Survival beyond the edges
The shortage of aerial health support units brings up the difficult and sensitive question of what to do about the ‘uncontacted’ peoples beyond the edges of the health system. For the uncontacted living beyond the edges, it is their ‘emergence’ from uncontactedness that could be the real emergency, making the present emergency one that they are unlikely to survive. FUNAI, Brazil’s indigenous affairs agency, has a longstanding policy against contact with isolated groups as a basic measure to ensure their survival.

The pandemic may be opening the way for a ‘missionary aviation’ contact plan by evangelical Christian agencies in contravention of the ‘no contact’ policy. Transmission of new diseases to isolated peoples in the remote Western Amazon risks entirely wiping them out under the guise of ‘helping’ them. Under the cover of COVID-19, the government is relaxing the no-contact restrictions while having little consideration for the consequences.

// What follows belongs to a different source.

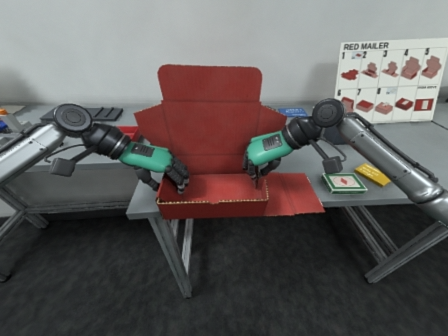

The edges of the pandemic are a complicated place where healthcare professionals, care workers, local government and communities are trying to pursue various forms of survival activism. The spaces for choices and action are tense and limited, and the immediate aim is just to keep going, as a matter of survival for individual persons and whole communities. People are faced with their own bodily limits – of getting sick, being hungry, experiencing terror and burnout. At the edges of the pandemic, in the shaded lower reaches of the care and geographical gradient, where incomes are low and vulnerability is salient, nobody is safe and there is somehow the feeling that love, important though it is, cannot save you.

 

Mayara Floss is a Family Medicine Resident in a Primary Health Care Unit of SUS in Brazil, she is also involved in the access and care of rural people and Planetary Health. Su-ming Khoo is a lecturer in the School of Political Science and Sociology at the National University of Ireland, Galway. Mayara and Su-ming are working together on a project on ‘survival activism’.